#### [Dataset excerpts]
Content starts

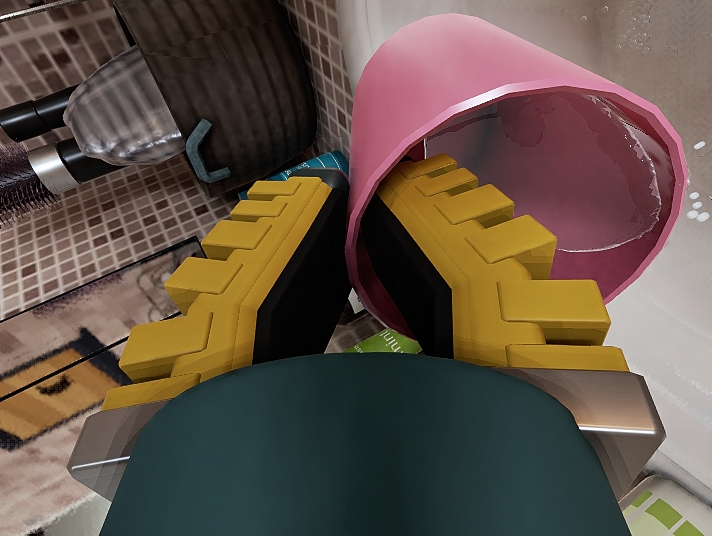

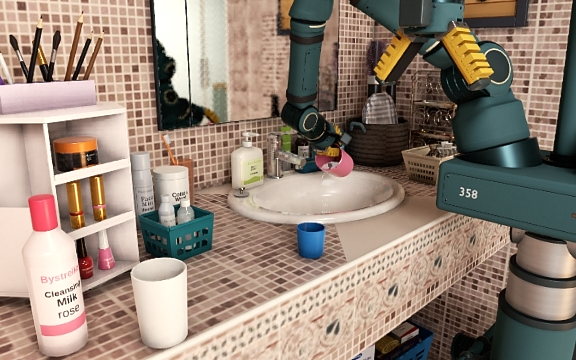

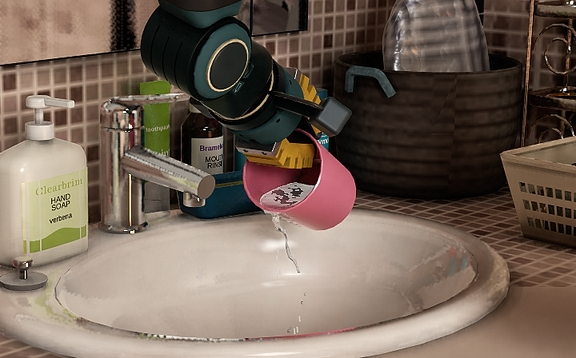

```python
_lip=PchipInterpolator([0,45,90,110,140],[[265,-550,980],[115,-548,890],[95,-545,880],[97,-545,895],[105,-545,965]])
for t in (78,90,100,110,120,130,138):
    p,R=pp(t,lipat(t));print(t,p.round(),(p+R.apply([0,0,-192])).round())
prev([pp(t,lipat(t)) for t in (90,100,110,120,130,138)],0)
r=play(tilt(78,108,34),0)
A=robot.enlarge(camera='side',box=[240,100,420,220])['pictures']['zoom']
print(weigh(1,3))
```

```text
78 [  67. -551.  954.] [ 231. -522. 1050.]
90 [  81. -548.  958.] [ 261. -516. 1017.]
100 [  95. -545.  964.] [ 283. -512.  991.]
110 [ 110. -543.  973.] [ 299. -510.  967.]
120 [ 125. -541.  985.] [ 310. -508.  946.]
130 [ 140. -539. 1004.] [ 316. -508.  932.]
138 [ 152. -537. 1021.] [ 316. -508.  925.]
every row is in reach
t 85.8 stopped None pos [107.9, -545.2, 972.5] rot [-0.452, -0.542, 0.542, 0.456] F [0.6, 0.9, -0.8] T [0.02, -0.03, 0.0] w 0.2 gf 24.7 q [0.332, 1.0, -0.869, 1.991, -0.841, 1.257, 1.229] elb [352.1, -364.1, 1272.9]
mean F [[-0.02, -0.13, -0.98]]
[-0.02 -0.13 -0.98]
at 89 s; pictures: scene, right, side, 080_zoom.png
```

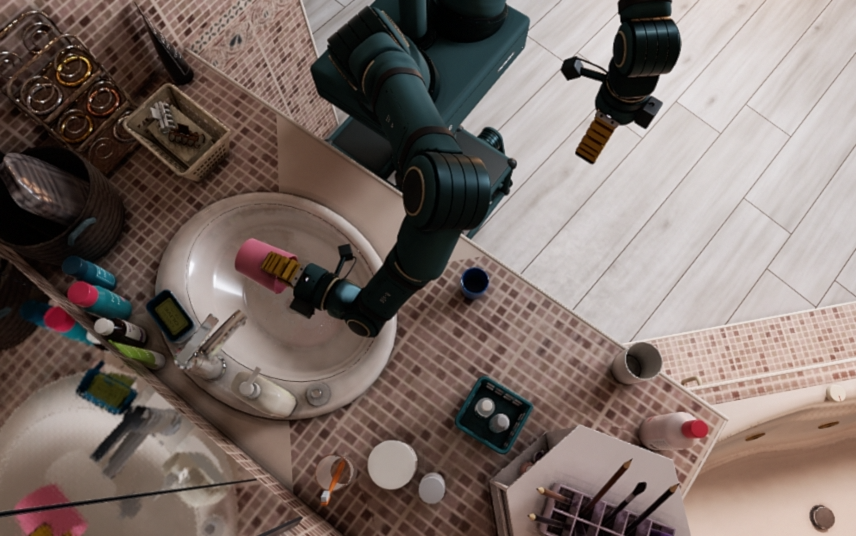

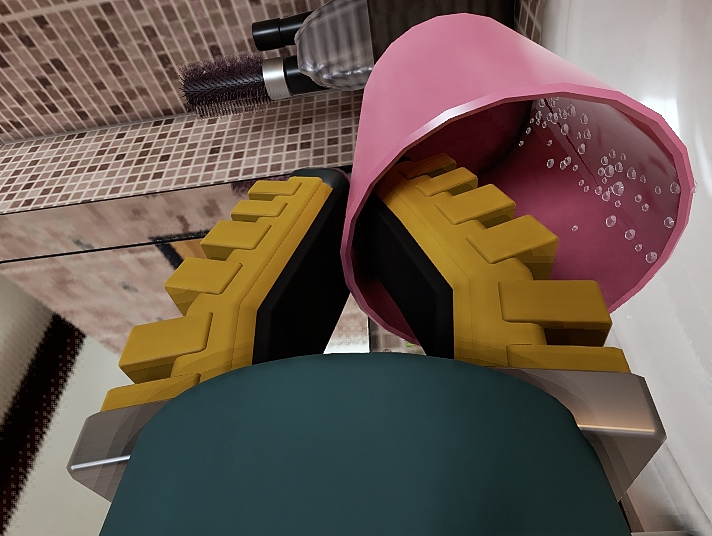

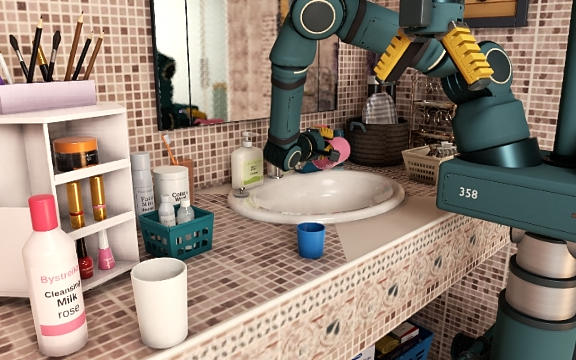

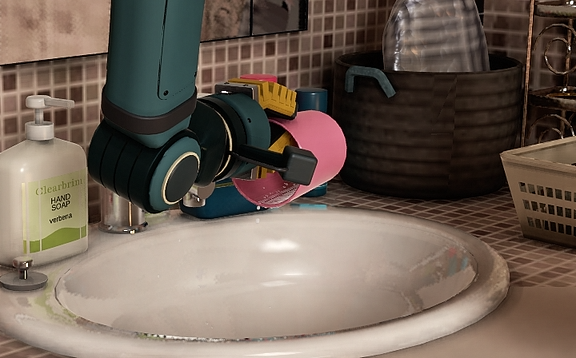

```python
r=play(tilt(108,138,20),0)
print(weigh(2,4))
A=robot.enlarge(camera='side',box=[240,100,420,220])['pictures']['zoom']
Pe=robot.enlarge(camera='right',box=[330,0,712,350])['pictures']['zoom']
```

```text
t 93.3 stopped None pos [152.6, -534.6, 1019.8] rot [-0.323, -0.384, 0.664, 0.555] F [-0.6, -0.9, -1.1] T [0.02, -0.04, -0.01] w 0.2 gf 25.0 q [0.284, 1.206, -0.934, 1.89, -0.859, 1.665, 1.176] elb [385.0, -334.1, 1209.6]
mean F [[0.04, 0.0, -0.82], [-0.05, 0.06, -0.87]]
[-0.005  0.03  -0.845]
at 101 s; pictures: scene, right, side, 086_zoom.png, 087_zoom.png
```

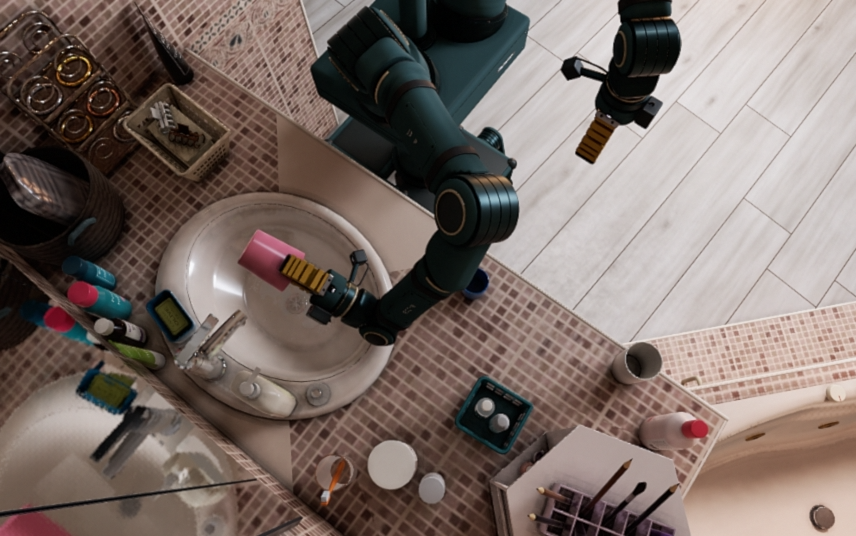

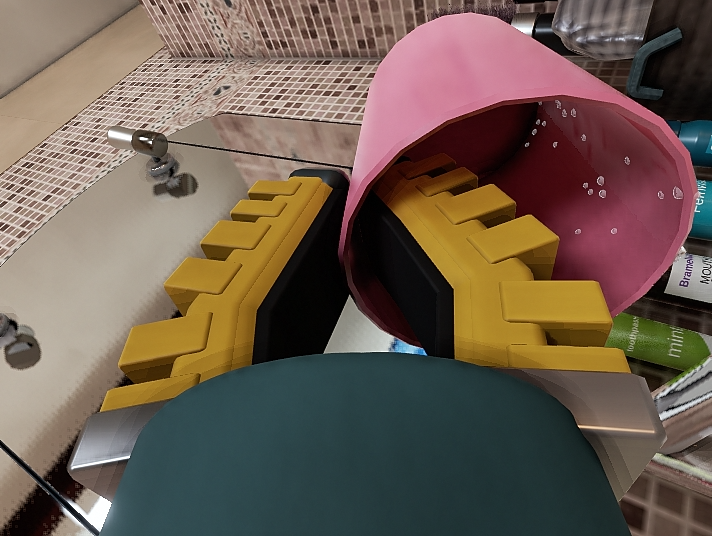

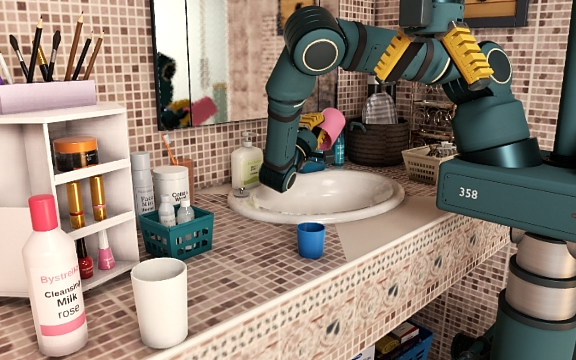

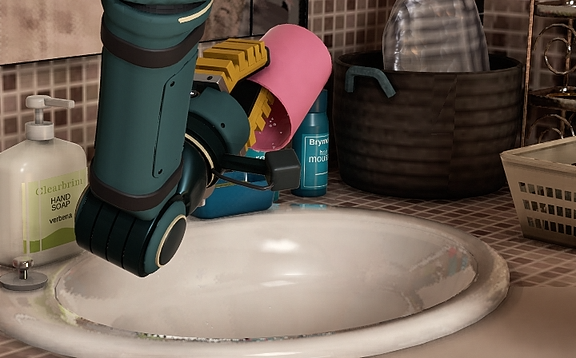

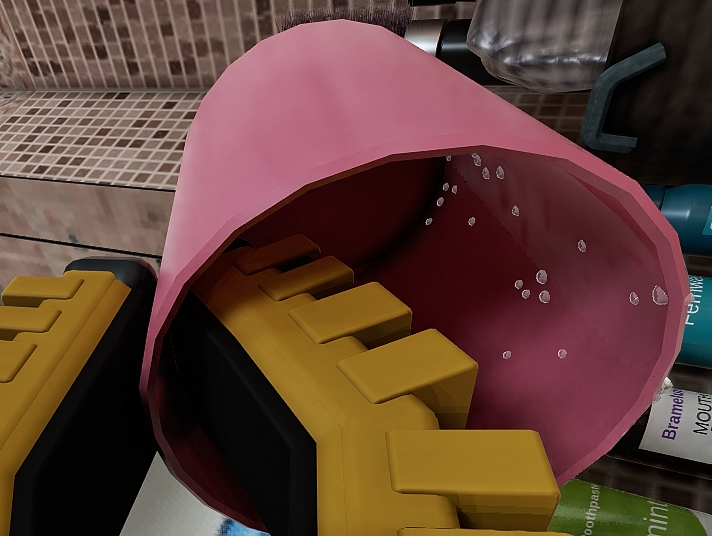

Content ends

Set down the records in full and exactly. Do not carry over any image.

```python
_lip=PchipInterpolator([0,45,90,110,140],[[265,-550,980],[115,-548,890],[95,-545,880],[97,-545,895],[105,-545,965]])
for t in (78,90,100,110,120,130,138):
    p,R=pp(t,lipat(t));print(t,p.round(),(p+R.apply([0,0,-192])).round())
prev([pp(t,lipat(t)) for t in (90,100,110,120,130,138)],0)
r=play(tilt(78,108,34),0)
A=robot.enlarge(camera='side',box=[240,100,420,220])['pictures']['zoom']
print(weigh(1,3))
```

```text
78 [  67. -551.  954.] [ 231. -522. 1050.]
90 [  81. -548.  958.] [ 261. -516. 1017.]
100 [  95. -545.  964.] [ 283. -512.  991.]
110 [ 110. -543.  973.] [ 299. -510.  967.]
120 [ 125. -541.  985.] [ 310. -508.  946.]
130 [ 140. -539. 1004.] [ 316. -508.  932.]
138 [ 152. -537. 1021.] [ 316. -508.  925.]
every row is in reach
t 85.8 stopped None pos [107.9, -545.2, 972.5] rot [-0.452, -0.542, 0.542, 0.456] F [0.6, 0.9, -0.8] T [0.02, -0.03, 0.0] w 0.2 gf 24.7 q [0.332, 1.0, -0.869, 1.991, -0.841, 1.257, 1.229] elb [352.1, -364.1, 1272.9]
mean F [[-0.02, -0.13, -0.98]]
[-0.02 -0.13 -0.98]
at 89 s; pictures: scene, right, side, 080_zoom.png
```





```python
r=play(tilt(108,138,20),0)
print(weigh(2,4))
A=robot.enlarge(camera='side',box=[240,100,420,220])['pictures']['zoom']
Pe=robot.enlarge(camera='right',box=[330,0,712,350])['pictures']['zoom']
```

```text
t 93.3 stopped None pos [152.6, -534.6, 1019.8] rot [-0.323, -0.384, 0.664, 0.555] F [-0.6, -0.9, -1.1] T [0.02, -0.04, -0.01] w 0.2 gf 25.0 q [0.284, 1.206, -0.934, 1.89, -0.859, 1.665, 1.176] elb [385.0, -334.1, 1209.6]
mean F [[0.04, 0.0, -0.82], [-0.05, 0.06, -0.87]]
[-0.005  0.03  -0.845]
at 101 s; pictures: scene, right, side, 086_zoom.png, 087_zoom.png
```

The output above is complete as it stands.